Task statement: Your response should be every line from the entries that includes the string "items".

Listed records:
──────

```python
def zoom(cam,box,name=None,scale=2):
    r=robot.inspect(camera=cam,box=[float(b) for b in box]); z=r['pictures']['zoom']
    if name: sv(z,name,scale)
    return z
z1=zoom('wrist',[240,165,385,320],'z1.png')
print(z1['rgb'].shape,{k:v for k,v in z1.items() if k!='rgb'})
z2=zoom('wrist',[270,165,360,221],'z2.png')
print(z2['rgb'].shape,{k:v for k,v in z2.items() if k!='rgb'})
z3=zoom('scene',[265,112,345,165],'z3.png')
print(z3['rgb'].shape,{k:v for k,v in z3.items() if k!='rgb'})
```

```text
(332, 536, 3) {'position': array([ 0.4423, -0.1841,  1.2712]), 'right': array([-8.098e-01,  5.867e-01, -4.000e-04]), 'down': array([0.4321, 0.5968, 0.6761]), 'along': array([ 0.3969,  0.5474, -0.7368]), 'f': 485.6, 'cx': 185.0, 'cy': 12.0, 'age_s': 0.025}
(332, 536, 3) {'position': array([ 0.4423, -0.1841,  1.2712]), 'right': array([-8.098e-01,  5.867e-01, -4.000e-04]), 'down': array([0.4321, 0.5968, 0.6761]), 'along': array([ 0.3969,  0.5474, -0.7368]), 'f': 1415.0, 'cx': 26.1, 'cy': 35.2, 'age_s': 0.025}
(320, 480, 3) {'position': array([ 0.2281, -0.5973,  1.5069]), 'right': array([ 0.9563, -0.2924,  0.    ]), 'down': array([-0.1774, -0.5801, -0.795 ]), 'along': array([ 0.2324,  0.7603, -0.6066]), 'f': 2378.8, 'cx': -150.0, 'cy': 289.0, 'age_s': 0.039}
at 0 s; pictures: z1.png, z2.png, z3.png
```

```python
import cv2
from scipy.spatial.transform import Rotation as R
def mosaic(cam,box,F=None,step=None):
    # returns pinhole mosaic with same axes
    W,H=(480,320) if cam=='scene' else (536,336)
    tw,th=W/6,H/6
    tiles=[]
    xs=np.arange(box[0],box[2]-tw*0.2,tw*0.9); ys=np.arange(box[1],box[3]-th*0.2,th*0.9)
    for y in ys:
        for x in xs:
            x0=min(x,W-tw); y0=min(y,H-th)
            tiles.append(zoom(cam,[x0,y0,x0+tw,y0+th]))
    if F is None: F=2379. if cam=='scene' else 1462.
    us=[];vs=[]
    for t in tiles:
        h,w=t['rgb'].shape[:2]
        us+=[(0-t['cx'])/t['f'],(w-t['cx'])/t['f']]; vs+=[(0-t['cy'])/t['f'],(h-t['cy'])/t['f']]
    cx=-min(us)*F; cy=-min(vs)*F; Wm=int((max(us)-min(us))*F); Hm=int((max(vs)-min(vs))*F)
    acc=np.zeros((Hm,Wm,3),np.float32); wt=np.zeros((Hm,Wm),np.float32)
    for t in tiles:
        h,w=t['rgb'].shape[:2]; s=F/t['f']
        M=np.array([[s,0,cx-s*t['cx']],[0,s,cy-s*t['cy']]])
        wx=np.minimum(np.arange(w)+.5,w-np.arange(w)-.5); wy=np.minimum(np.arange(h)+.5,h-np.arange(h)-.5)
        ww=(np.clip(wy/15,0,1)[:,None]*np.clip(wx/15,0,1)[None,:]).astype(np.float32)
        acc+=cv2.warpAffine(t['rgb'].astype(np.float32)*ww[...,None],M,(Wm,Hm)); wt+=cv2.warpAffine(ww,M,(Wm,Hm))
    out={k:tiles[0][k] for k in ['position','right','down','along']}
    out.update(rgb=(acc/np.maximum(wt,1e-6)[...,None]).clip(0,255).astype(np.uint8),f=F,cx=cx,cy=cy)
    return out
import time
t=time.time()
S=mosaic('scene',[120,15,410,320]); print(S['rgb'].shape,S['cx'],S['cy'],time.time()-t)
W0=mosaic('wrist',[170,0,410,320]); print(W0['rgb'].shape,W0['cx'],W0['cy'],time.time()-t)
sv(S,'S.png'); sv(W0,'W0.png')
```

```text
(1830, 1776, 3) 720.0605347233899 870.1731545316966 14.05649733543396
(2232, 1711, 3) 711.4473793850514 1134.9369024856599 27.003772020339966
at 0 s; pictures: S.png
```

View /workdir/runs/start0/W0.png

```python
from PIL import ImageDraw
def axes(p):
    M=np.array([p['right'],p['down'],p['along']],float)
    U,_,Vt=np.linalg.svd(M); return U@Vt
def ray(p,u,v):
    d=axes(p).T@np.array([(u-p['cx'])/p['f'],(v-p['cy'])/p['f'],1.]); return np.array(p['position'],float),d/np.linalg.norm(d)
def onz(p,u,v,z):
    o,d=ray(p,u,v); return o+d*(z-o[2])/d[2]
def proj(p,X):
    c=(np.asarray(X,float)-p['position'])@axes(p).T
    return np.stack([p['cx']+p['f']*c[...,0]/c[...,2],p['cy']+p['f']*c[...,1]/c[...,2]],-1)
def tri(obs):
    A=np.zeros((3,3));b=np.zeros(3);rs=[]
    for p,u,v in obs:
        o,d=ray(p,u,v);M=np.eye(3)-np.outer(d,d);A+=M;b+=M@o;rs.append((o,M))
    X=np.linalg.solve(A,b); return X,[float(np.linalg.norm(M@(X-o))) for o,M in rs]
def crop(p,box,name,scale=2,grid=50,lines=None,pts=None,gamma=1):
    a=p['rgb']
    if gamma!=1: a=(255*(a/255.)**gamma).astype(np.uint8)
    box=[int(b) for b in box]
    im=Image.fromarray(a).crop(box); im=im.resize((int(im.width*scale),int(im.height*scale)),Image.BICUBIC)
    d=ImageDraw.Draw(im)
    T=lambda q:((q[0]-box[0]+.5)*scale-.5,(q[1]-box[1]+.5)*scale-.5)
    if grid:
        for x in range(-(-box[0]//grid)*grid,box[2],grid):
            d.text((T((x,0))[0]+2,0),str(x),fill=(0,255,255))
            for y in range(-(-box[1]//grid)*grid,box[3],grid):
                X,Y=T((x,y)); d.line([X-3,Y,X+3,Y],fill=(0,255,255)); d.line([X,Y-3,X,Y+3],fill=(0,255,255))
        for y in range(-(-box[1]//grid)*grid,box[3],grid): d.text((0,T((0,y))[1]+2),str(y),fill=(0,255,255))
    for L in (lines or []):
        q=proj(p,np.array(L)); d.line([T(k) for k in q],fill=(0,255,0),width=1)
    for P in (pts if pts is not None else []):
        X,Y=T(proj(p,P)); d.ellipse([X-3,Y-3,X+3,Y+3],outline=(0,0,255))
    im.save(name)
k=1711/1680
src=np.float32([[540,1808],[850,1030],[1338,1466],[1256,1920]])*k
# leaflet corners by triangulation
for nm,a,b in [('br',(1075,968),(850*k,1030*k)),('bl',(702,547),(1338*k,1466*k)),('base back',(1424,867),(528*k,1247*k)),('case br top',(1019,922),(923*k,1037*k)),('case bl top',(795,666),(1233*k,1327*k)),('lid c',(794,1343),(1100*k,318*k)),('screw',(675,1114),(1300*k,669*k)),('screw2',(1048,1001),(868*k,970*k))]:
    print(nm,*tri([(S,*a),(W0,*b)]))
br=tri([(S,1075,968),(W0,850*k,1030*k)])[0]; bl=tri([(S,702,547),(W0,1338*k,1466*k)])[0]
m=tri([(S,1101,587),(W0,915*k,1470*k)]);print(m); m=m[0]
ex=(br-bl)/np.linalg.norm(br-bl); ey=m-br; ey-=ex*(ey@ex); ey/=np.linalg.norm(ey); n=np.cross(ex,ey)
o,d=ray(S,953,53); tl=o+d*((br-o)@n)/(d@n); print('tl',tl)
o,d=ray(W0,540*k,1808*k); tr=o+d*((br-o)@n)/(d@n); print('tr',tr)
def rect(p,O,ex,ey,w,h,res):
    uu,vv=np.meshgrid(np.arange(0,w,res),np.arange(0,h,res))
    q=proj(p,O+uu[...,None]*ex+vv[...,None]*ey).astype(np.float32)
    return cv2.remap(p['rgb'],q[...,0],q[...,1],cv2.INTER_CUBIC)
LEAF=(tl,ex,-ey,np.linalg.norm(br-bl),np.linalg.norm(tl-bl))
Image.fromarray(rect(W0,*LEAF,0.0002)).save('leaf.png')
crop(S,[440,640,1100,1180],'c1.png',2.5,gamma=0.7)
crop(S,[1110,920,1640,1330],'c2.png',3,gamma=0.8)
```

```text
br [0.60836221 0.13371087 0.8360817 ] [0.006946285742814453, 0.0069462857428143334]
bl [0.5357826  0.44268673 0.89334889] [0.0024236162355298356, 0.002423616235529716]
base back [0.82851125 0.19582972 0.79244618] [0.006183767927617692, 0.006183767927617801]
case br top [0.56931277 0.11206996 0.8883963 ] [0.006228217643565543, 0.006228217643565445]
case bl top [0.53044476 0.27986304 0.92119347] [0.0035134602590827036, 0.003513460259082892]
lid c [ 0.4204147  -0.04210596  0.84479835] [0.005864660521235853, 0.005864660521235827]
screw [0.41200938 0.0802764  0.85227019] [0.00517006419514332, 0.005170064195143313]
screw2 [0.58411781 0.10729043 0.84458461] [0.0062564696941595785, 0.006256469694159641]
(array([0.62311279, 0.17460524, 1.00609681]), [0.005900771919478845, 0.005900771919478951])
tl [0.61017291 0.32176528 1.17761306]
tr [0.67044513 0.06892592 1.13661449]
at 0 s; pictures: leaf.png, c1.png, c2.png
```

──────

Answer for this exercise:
print(z1['rgb'].shape,{k:v for k,v in z1.items() if k!='rgb'})
print(z2['rgb'].shape,{k:v for k,v in z2.items() if k!='rgb'})
print(z3['rgb'].shape,{k:v for k,v in z3.items() if k!='rgb'})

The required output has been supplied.